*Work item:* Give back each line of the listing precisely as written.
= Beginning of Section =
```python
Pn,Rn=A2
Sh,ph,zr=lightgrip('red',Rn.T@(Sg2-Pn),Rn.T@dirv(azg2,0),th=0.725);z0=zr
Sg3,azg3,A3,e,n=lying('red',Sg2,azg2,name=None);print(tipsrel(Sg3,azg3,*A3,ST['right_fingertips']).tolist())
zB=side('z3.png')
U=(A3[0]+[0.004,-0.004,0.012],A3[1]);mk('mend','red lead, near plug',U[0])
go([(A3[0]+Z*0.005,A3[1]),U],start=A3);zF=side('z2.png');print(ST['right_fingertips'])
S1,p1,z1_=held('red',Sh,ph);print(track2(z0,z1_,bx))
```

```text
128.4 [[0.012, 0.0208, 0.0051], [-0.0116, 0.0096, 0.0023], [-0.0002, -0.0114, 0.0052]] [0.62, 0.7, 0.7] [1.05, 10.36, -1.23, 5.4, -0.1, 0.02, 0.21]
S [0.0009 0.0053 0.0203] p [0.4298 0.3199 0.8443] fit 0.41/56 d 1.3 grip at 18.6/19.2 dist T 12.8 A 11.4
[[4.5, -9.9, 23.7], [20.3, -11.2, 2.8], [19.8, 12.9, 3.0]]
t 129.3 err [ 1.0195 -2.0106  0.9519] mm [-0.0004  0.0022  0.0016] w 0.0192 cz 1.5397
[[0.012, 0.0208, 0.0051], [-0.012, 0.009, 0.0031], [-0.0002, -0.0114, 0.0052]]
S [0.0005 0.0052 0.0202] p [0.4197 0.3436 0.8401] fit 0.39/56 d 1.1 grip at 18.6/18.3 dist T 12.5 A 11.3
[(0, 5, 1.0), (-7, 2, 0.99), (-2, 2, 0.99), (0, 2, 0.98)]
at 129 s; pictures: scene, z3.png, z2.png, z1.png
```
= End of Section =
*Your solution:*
```python
Pn,Rn=A2
Sh,ph,zr=lightgrip('red',Rn.T@(Sg2-Pn),Rn.T@dirv(azg2,0),th=0.725);z0=zr
Sg3,azg3,A3,e,n=lying('red',Sg2,azg2,name=None);print(tipsrel(Sg3,azg3,*A3,ST['right_fingertips']).tolist())
zB=side('z3.png')
U=(A3[0]+[0.004,-0.004,0.012],A3[1]);mk('mend','red lead, near plug',U[0])
go([(A3[0]+Z*0.005,A3[1]),U],start=A3);zF=side('z2.png');print(ST['right_fingertips'])
S1,p1,z1_=held('red',Sh,ph);print(track2(z0,z1_,bx))
```

```text
128.4 [[0.012, 0.0208, 0.0051], [-0.0116, 0.0096, 0.0023], [-0.0002, -0.0114, 0.0052]] [0.62, 0.7, 0.7] [1.05, 10.36, -1.23, 5.4, -0.1, 0.02, 0.21]
S [0.0009 0.0053 0.0203] p [0.4298 0.3199 0.8443] fit 0.41/56 d 1.3 grip at 18.6/19.2 dist T 12.8 A 11.4
[[4.5, -9.9, 23.7], [20.3, -11.2, 2.8], [19.8, 12.9, 3.0]]
t 129.3 err [ 1.0195 -2.0106  0.9519] mm [-0.0004  0.0022  0.0016] w 0.0192 cz 1.5397
[[0.012, 0.0208, 0.0051], [-0.012, 0.009, 0.0031], [-0.0002, -0.0114, 0.0052]]
S [0.0005 0.0052 0.0202] p [0.4197 0.3436 0.8401] fit 0.39/56 d 1.1 grip at 18.6/18.3 dist T 12.5 A 11.3
[(0, 5, 1.0), (-7, 2, 0.99), (-2, 2, 0.99), (0, 2, 0.98)]
at 129 s; pictures: scene, z3.png, z2.png, z1.png
```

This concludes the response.